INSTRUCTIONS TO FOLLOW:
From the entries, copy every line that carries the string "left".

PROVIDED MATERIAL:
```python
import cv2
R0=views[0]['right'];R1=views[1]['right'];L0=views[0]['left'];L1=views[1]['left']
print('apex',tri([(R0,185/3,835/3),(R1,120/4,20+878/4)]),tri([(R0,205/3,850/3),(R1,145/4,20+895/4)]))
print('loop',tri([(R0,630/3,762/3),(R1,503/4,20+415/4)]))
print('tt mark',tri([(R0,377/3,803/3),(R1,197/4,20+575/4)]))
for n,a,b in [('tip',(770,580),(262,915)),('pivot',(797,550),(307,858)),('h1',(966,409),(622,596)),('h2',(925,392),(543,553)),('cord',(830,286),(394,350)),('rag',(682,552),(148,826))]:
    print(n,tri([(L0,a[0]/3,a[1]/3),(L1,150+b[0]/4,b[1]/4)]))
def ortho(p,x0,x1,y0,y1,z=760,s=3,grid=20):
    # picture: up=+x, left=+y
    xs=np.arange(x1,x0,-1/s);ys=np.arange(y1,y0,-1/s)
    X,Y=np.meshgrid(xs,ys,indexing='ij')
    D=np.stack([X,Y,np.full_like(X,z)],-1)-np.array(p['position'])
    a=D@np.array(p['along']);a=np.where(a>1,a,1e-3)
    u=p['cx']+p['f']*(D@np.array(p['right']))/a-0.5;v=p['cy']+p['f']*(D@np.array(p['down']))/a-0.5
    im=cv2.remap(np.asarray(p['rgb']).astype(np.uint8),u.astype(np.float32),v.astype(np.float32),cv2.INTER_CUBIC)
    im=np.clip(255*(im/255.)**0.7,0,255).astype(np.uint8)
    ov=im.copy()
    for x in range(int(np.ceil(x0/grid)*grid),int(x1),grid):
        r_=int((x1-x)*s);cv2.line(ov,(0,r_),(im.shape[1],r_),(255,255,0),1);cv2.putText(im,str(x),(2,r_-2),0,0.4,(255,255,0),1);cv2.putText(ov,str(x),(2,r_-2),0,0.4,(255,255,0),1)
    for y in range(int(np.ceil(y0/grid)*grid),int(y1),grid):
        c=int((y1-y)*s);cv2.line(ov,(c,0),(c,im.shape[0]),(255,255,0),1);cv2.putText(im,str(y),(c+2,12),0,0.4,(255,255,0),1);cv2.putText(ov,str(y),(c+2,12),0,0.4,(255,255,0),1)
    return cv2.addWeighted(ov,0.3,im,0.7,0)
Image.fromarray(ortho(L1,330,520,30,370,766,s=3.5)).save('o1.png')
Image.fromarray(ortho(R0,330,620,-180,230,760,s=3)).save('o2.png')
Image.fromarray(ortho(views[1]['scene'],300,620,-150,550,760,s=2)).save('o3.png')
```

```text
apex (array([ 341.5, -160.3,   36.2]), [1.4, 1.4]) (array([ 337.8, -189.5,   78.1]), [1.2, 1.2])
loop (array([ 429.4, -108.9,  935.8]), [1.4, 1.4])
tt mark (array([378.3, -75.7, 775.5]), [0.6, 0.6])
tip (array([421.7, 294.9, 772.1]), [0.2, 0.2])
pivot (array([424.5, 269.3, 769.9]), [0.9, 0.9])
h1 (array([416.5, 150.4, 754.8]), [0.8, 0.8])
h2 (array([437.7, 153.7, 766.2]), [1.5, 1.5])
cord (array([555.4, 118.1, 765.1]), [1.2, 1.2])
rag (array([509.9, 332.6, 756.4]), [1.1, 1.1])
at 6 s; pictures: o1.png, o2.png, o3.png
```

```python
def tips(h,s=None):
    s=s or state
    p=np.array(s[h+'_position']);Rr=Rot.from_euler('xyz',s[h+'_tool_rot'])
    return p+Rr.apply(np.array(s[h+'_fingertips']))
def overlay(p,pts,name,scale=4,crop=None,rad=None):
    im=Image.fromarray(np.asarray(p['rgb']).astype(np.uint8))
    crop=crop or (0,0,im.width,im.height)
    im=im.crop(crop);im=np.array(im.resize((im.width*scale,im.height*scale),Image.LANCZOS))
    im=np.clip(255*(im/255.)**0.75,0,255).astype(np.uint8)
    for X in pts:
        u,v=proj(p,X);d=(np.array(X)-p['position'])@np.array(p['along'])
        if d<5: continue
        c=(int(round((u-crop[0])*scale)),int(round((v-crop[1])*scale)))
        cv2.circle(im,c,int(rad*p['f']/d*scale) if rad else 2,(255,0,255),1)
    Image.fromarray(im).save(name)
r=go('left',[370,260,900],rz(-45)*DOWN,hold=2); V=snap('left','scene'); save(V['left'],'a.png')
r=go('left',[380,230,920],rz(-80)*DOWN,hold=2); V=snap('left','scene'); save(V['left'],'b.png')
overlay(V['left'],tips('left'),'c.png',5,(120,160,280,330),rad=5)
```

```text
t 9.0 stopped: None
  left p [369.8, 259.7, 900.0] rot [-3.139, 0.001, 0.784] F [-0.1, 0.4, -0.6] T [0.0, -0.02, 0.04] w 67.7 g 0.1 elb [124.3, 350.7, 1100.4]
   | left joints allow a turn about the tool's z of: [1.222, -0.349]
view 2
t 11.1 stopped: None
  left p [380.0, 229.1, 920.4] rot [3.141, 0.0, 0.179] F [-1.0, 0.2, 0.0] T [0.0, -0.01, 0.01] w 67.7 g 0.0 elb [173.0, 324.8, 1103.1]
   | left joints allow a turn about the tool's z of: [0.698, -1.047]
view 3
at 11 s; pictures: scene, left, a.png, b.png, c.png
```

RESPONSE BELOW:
R0=views[0]['right'];R1=views[1]['right'];L0=views[0]['left'];L1=views[1]['left']
    # picture: up=+x, left=+y
r=go('left',[370,260,900],rz(-45)*DOWN,hold=2); V=snap('left','scene'); save(V['left'],'a.png')
r=go('left',[380,230,920],rz(-80)*DOWN,hold=2); V=snap('left','scene'); save(V['left'],'b.png')
overlay(V['left'],tips('left'),'c.png',5,(120,160,280,330),rad=5)
  left p [369.8, 259.7, 900.0] rot [-3.139, 0.001, 0.784] F [-0.1, 0.4, -0.6] T [0.0, -0.02, 0.04] w 67.7 g 0.1 elb [124.3, 350.7, 1100.4]
   | left joints allow a turn about the tool's z of: [1.222, -0.349]
  left p [380.0, 229.1, 920.4] rot [3.141, 0.0, 0.179] F [-1.0, 0.2, 0.0] T [0.0, -0.01, 0.01] w 67.7 g 0.0 elb [173.0, 324.8, 1103.1]
   | left joints allow a turn about the tool's z of: [0.698, -1.047]
at 11 s; pictures: scene, left, a.png, b.png, c.png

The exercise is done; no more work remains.